Enjoy the fourth story from Sadie Drury, General Manager at North Slope Management in the Walla Walla Valley.
Pruning: Mid-January through April 1st when the chance of very cold weather has passed. If winter damage occurs the upper most buds are damaged first in a cold event, which is why we don’t prune during the coldest part of winter. We also start pruning at the highest elevations first and then move to lower elevations, saving the most sensitive varietals, such as merlot, until the very last in order to prevent winter and frost damage.
Bud Break: Early-to-mid April. This is the start of the growing season. We may have to run frost machines for the first 4-6 weeks of the growing season on cold nights to protect the new shoots. We begin to spray just prior to bud break and will continue to spray for mildew preventively every 2-3 weeks until early July. We will mix micronutrient fertilizers in these sprays for the vines to take up through the leaves. We often start irrigating around bud break. We will also apply some liquid macronutrient fertilizers around this time so the vines will have everything it needs to start the year off right.
Suckering and shoot thinning: Bud-Break to bloom. During this time we will remove shoots on the vine we won’t need for the year. When we remove shoots from the trunk of the vine it’s called suckering. We focus on keeping shoots with good positioning for future years.
Wire Adjusting: We move wires as the canopy grows throughout the season. Wire moving timing is critical in order to prevent the shoots from being tipped during a strong wind while the shoots are still growing.
Bloom: Early June. There is usually 100 days from bloom to harvest in Merlot and some white varieties. Cabernet Sauvignon is 120 days from bloom to harvest. During bloom, we try not to do canopy work or move wires in order to encourage good fruit set. Too much heat, too much rain, or too much wind are all things that can cause poor fruit set.
Fruit Set: 5-10 days post-bloom. This is the time when we first see the berries.
Deficit irrigation: Just after fruit set until the clusters begin to change colors we use less water in order to encourage the vines to stop growing taller and keep berry size small. This is called deficit irrigation. If the vines keep growing and berry size is large, it can cause poor fruit quality. However, it is critical during this time not to over stress the vines, which can lead to harsh tannin development and cause leaves to fall off and over expose the clusters to sunlight.
Leaf and Lateral Removal: Just after fruit set we start removing leaves on the morning side of the vine to allow sunlight into the canopy and onto the clusters.
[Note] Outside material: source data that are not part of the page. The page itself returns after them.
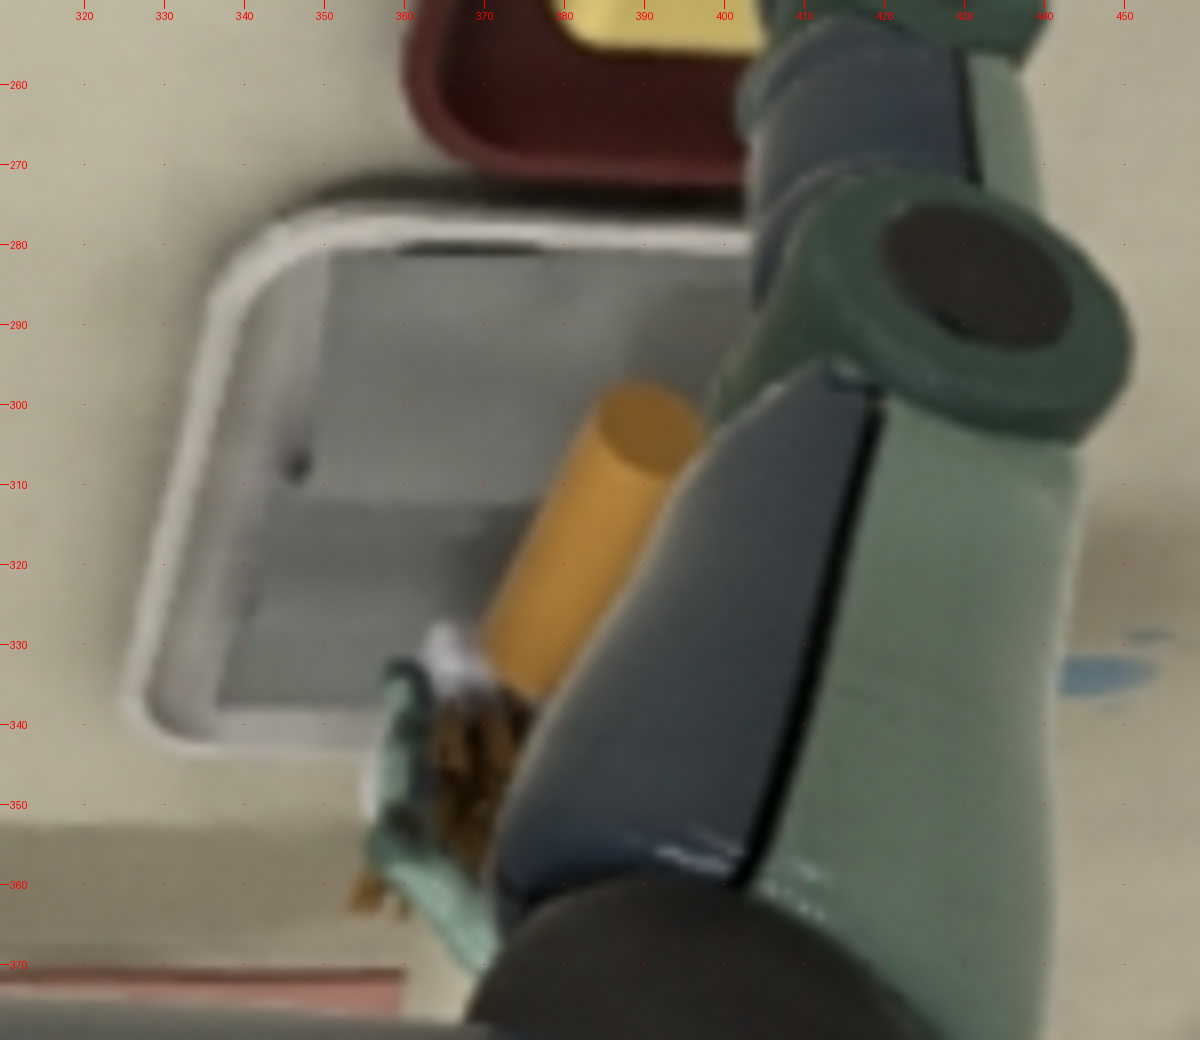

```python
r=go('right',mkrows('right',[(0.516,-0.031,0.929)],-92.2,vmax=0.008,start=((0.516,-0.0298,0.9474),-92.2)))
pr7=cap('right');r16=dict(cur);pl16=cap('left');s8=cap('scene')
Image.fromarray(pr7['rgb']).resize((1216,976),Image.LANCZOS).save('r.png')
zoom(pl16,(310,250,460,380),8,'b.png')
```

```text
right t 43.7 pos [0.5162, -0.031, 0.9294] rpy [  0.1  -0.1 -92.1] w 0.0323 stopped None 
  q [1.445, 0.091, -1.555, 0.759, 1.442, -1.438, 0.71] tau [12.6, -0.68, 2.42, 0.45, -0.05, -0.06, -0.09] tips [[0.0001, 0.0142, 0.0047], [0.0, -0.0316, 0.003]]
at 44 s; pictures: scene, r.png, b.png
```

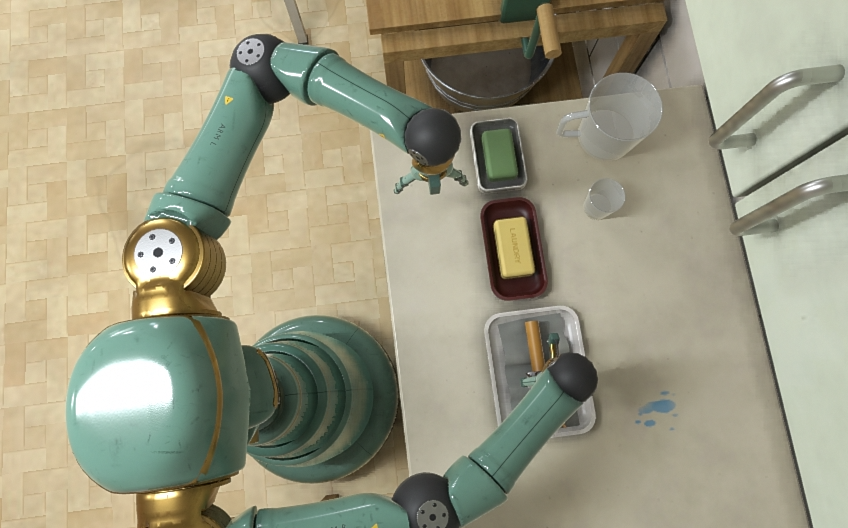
We also remove secondary shoots called laterals. How many leaves we remove depends on the varietal and row orientation. By opening up the canopy right after bloom we expose the clusters to sunlight making them less susceptible to sun burn and reducing flavors that may taste vegetal. We leaf-pull in the cultivars that can have more veggie flavors first, such as Cabernet Sauvignon and Cabernet Franc. Some cultivars can be pulled later, like Syrah, or not at all, like Sangiovese because they don’t develop as many veggies flavors and are susceptible to sunburn and harsh tannins when exposed to excess sunlight.
Lag phase: 30 days post bloom. This is the time when the seed hardens and develops inside the berry. We will begin crop estimates at this time, both weighing the clusters because we anticipate them to double in size, and counting berries to use historical berry weight to anticipate what the harvest cluster weight will be.
Veraison: 60 days post-bloom. This is when the berries begin to change color. By veraison we are complete with leaf removal.
Fruit thinning: shortly after veraison begins we thin fruit to improve quality. We will remove clusters that are lagging behind in color development and adjust the total amount of clusters on the vine so the plant doesn’t have to attempt to ripen more clusters than the canopy should support. By doing this we get even ripening and a better balanced crop to make the best wine possible. We apply bird netting to prevent bird and deer damage as soon as we are done dropping fruit.
Harvest: Early September – Late October.
Post-Harvest Activities: When harvest ends, we have a handful of jobs to be the vineyard “to bed.” We remove the bird netting, apply compost, hill around the base of the vines, and burry canes at lower elevations where we may see winter damage. We will give the vineyard one last irrigation set in order to fill the profile and prevent winter root damage since wet soil insulates the vines better. We usually finish these activities around Thanksgiving.